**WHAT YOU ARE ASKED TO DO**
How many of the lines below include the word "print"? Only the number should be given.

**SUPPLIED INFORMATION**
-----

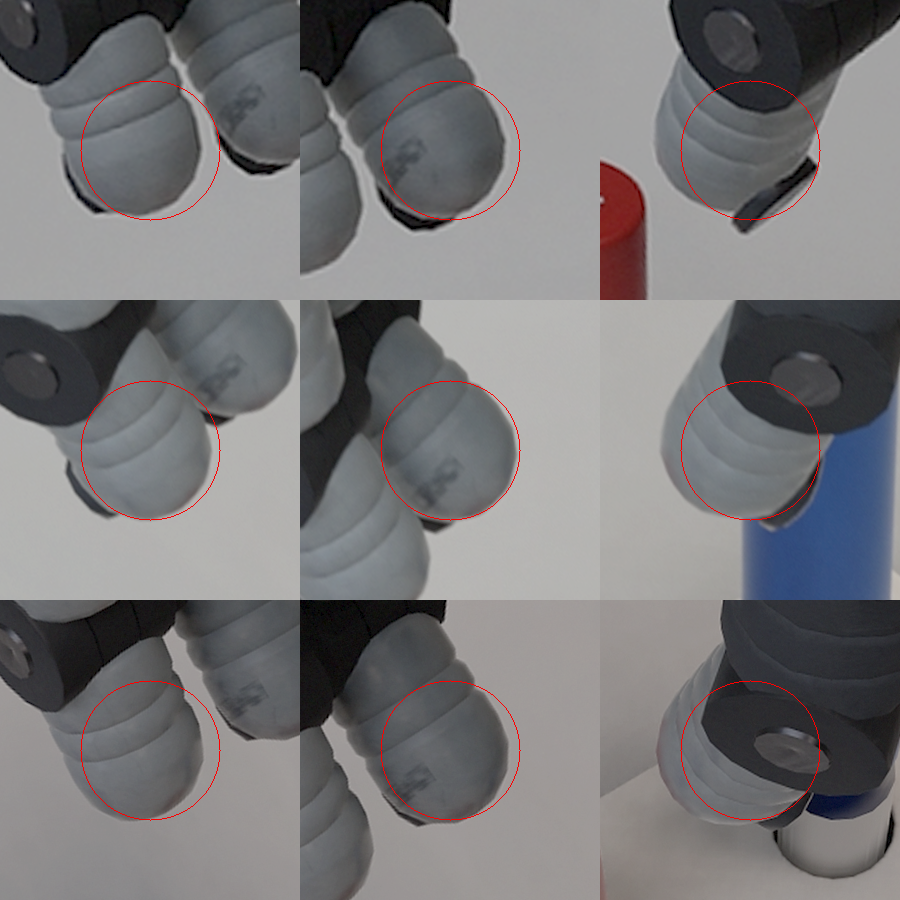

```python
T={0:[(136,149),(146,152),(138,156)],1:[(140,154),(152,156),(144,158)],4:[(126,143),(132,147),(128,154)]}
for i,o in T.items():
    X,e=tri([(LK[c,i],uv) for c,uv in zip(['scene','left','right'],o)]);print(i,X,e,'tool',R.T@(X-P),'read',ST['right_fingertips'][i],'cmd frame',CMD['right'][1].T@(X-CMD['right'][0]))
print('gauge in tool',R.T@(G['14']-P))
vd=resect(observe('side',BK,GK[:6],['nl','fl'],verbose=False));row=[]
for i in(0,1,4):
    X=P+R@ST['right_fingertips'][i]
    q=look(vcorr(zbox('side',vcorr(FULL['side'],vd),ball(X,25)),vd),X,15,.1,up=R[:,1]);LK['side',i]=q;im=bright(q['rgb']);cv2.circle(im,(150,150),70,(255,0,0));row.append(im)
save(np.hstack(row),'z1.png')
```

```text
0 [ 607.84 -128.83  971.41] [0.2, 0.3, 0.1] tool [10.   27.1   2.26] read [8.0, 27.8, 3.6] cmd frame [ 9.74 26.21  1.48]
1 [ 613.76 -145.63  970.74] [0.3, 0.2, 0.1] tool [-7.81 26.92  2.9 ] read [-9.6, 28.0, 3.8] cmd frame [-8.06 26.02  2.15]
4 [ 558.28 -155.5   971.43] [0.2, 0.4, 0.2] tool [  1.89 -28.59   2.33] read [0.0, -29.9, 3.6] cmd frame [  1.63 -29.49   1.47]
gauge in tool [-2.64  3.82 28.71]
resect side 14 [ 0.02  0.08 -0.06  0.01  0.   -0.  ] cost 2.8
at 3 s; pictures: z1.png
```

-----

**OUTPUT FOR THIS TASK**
2